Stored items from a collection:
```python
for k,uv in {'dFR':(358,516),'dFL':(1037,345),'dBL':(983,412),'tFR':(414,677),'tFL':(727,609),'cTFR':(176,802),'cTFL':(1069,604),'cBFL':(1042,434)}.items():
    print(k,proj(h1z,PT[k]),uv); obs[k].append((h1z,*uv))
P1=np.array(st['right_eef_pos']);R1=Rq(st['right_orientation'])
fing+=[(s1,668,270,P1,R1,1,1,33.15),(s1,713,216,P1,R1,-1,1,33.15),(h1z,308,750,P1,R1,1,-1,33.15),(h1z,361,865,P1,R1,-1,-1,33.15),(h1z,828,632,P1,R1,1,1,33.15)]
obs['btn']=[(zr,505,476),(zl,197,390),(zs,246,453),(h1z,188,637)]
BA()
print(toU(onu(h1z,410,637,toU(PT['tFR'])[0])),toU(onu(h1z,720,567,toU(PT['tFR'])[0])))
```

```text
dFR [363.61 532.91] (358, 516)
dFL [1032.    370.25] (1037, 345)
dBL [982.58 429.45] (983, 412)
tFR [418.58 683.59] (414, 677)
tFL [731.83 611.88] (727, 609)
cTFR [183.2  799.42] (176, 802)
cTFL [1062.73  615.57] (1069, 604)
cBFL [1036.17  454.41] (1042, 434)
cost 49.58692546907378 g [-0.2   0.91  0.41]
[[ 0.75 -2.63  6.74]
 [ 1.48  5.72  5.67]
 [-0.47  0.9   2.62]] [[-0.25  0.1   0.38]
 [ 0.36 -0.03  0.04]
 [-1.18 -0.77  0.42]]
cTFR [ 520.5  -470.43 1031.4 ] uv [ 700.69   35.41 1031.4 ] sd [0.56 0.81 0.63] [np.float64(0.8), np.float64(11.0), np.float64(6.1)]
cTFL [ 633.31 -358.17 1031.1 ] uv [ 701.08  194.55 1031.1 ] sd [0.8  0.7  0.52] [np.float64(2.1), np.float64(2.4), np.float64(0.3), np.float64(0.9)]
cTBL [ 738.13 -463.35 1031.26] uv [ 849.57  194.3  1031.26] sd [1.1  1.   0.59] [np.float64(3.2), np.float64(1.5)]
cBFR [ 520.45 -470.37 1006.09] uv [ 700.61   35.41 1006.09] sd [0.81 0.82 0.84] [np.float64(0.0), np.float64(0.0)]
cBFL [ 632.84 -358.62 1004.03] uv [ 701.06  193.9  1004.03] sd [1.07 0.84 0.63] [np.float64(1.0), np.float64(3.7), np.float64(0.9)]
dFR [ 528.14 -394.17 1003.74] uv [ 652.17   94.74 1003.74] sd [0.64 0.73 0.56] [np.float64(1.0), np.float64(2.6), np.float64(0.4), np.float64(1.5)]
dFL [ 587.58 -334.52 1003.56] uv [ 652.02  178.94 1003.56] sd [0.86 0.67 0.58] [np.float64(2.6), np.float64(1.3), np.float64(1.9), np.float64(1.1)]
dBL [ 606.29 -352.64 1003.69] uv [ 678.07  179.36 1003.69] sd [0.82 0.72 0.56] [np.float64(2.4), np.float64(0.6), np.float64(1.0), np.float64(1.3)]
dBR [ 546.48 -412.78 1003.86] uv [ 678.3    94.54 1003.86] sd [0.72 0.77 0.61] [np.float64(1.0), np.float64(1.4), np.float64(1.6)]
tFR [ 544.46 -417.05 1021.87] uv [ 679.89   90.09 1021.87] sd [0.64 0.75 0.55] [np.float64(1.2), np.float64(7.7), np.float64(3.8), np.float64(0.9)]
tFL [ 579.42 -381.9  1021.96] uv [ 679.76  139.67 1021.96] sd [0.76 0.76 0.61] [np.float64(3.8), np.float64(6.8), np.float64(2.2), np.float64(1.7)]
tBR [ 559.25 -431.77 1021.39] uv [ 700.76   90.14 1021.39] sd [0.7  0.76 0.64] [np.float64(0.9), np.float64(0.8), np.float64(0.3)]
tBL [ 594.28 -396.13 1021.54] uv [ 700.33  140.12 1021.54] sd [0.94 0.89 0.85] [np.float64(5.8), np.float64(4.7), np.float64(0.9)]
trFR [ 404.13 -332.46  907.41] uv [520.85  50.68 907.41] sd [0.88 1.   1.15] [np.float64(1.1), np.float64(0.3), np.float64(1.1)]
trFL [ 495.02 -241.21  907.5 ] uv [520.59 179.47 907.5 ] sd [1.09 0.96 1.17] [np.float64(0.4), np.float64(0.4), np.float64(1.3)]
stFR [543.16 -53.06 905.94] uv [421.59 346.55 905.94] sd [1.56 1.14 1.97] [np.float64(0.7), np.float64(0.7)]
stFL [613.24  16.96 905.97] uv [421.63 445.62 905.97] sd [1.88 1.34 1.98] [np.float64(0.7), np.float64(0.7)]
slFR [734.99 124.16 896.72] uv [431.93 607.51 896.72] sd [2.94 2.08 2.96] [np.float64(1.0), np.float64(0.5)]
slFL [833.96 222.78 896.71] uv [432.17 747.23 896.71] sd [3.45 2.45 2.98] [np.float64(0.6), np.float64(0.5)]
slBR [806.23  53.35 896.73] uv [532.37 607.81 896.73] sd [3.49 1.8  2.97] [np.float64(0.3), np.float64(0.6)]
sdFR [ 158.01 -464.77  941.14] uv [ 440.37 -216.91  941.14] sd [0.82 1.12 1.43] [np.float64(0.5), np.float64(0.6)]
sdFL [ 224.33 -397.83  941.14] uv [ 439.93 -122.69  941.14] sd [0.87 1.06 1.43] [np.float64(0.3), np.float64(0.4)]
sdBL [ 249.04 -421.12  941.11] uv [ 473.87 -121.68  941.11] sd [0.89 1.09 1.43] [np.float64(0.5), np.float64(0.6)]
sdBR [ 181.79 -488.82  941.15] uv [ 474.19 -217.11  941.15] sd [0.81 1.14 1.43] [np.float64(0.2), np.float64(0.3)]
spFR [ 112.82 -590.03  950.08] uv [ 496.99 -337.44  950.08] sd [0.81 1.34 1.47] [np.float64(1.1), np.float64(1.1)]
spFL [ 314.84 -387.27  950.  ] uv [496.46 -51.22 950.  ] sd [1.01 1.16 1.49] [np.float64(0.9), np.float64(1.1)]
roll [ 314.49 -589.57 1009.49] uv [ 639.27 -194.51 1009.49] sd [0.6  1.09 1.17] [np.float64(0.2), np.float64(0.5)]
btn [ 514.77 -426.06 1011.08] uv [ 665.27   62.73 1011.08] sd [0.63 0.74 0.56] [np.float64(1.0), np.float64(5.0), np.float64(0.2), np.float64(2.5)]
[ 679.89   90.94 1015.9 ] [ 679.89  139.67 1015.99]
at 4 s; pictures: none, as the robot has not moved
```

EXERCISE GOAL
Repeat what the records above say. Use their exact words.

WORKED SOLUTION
```python
for k,uv in {'dFR':(358,516),'dFL':(1037,345),'dBL':(983,412),'tFR':(414,677),'tFL':(727,609),'cTFR':(176,802),'cTFL':(1069,604),'cBFL':(1042,434)}.items():
    print(k,proj(h1z,PT[k]),uv); obs[k].append((h1z,*uv))
P1=np.array(st['right_eef_pos']);R1=Rq(st['right_orientation'])
fing+=[(s1,668,270,P1,R1,1,1,33.15),(s1,713,216,P1,R1,-1,1,33.15),(h1z,308,750,P1,R1,1,-1,33.15),(h1z,361,865,P1,R1,-1,-1,33.15),(h1z,828,632,P1,R1,1,1,33.15)]
obs['btn']=[(zr,505,476),(zl,197,390),(zs,246,453),(h1z,188,637)]
BA()
print(toU(onu(h1z,410,637,toU(PT['tFR'])[0])),toU(onu(h1z,720,567,toU(PT['tFR'])[0])))
```

```text
dFR [363.61 532.91] (358, 516)
dFL [1032.    370.25] (1037, 345)
dBL [982.58 429.45] (983, 412)
tFR [418.58 683.59] (414, 677)
tFL [731.83 611.88] (727, 609)
cTFR [183.2  799.42] (176, 802)
cTFL [1062.73  615.57] (1069, 604)
cBFL [1036.17  454.41] (1042, 434)
cost 49.58692546907378 g [-0.2   0.91  0.41]
[[ 0.75 -2.63  6.74]
 [ 1.48  5.72  5.67]
 [-0.47  0.9   2.62]] [[-0.25  0.1   0.38]
 [ 0.36 -0.03  0.04]
 [-1.18 -0.77  0.42]]
cTFR [ 520.5  -470.43 1031.4 ] uv [ 700.69   35.41 1031.4 ] sd [0.56 0.81 0.63] [np.float64(0.8), np.float64(11.0), np.float64(6.1)]
cTFL [ 633.31 -358.17 1031.1 ] uv [ 701.08  194.55 1031.1 ] sd [0.8  0.7  0.52] [np.float64(2.1), np.float64(2.4), np.float64(0.3), np.float64(0.9)]
cTBL [ 738.13 -463.35 1031.26] uv [ 849.57  194.3  1031.26] sd [1.1  1.   0.59] [np.float64(3.2), np.float64(1.5)]
cBFR [ 520.45 -470.37 1006.09] uv [ 700.61   35.41 1006.09] sd [0.81 0.82 0.84] [np.float64(0.0), np.float64(0.0)]
cBFL [ 632.84 -358.62 1004.03] uv [ 701.06  193.9  1004.03] sd [1.07 0.84 0.63] [np.float64(1.0), np.float64(3.7), np.float64(0.9)]
dFR [ 528.14 -394.17 1003.74] uv [ 652.17   94.74 1003.74] sd [0.64 0.73 0.56] [np.float64(1.0), np.float64(2.6), np.float64(0.4), np.float64(1.5)]
dFL [ 587.58 -334.52 1003.56] uv [ 652.02  178.94 1003.56] sd [0.86 0.67 0.58] [np.float64(2.6), np.float64(1.3), np.float64(1.9), np.float64(1.1)]
dBL [ 606.29 -352.64 1003.69] uv [ 678.07  179.36 1003.69] sd [0.82 0.72 0.56] [np.float64(2.4), np.float64(0.6), np.float64(1.0), np.float64(1.3)]
dBR [ 546.48 -412.78 1003.86] uv [ 678.3    94.54 1003.86] sd [0.72 0.77 0.61] [np.float64(1.0), np.float64(1.4), np.float64(1.6)]
tFR [ 544.46 -417.05 1021.87] uv [ 679.89   90.09 1021.87] sd [0.64 0.75 0.55] [np.float64(1.2), np.float64(7.7), np.float64(3.8), np.float64(0.9)]
tFL [ 579.42 -381.9  1021.96] uv [ 679.76  139.67 1021.96] sd [0.76 0.76 0.61] [np.float64(3.8), np.float64(6.8), np.float64(2.2), np.float64(1.7)]
tBR [ 559.25 -431.77 1021.39] uv [ 700.76   90.14 1021.39] sd [0.7  0.76 0.64] [np.float64(0.9), np.float64(0.8), np.float64(0.3)]
tBL [ 594.28 -396.13 1021.54] uv [ 700.33  140.12 1021.54] sd [0.94 0.89 0.85] [np.float64(5.8), np.float64(4.7), np.float64(0.9)]
trFR [ 404.13 -332.46  907.41] uv [520.85  50.68 907.41] sd [0.88 1.   1.15] [np.float64(1.1), np.float64(0.3), np.float64(1.1)]
trFL [ 495.02 -241.21  907.5 ] uv [520.59 179.47 907.5 ] sd [1.09 0.96 1.17] [np.float64(0.4), np.float64(0.4), np.float64(1.3)]
stFR [543.16 -53.06 905.94] uv [421.59 346.55 905.94] sd [1.56 1.14 1.97] [np.float64(0.7), np.float64(0.7)]
stFL [613.24  16.96 905.97] uv [421.63 445.62 905.97] sd [1.88 1.34 1.98] [np.float64(0.7), np.float64(0.7)]
slFR [734.99 124.16 896.72] uv [431.93 607.51 896.72] sd [2.94 2.08 2.96] [np.float64(1.0), np.float64(0.5)]
slFL [833.96 222.78 896.71] uv [432.17 747.23 896.71] sd [3.45 2.45 2.98] [np.float64(0.6), np.float64(0.5)]
slBR [806.23  53.35 896.73] uv [532.37 607.81 896.73] sd [3.49 1.8  2.97] [np.float64(0.3), np.float64(0.6)]
sdFR [ 158.01 -464.77  941.14] uv [ 440.37 -216.91  941.14] sd [0.82 1.12 1.43] [np.float64(0.5), np.float64(0.6)]
sdFL [ 224.33 -397.83  941.14] uv [ 439.93 -122.69  941.14] sd [0.87 1.06 1.43] [np.float64(0.3), np.float64(0.4)]
sdBL [ 249.04 -421.12  941.11] uv [ 473.87 -121.68  941.11] sd [0.89 1.09 1.43] [np.float64(0.5), np.float64(0.6)]
sdBR [ 181.79 -488.82  941.15] uv [ 474.19 -217.11  941.15] sd [0.81 1.14 1.43] [np.float64(0.2), np.float64(0.3)]
spFR [ 112.82 -590.03  950.08] uv [ 496.99 -337.44  950.08] sd [0.81 1.34 1.47] [np.float64(1.1), np.float64(1.1)]
spFL [ 314.84 -387.27  950.  ] uv [496.46 -51.22 950.  ] sd [1.01 1.16 1.49] [np.float64(0.9), np.float64(1.1)]
roll [ 314.49 -589.57 1009.49] uv [ 639.27 -194.51 1009.49] sd [0.6  1.09 1.17] [np.float64(0.2), np.float64(0.5)]
btn [ 514.77 -426.06 1011.08] uv [ 665.27   62.73 1011.08] sd [0.63 0.74 0.56] [np.float64(1.0), np.float64(5.0), np.float64(0.2), np.float64(2.5)]
[ 679.89   90.94 1015.9 ] [ 679.89  139.67 1015.99]
at 4 s; pictures: none, as the robot has not moved
```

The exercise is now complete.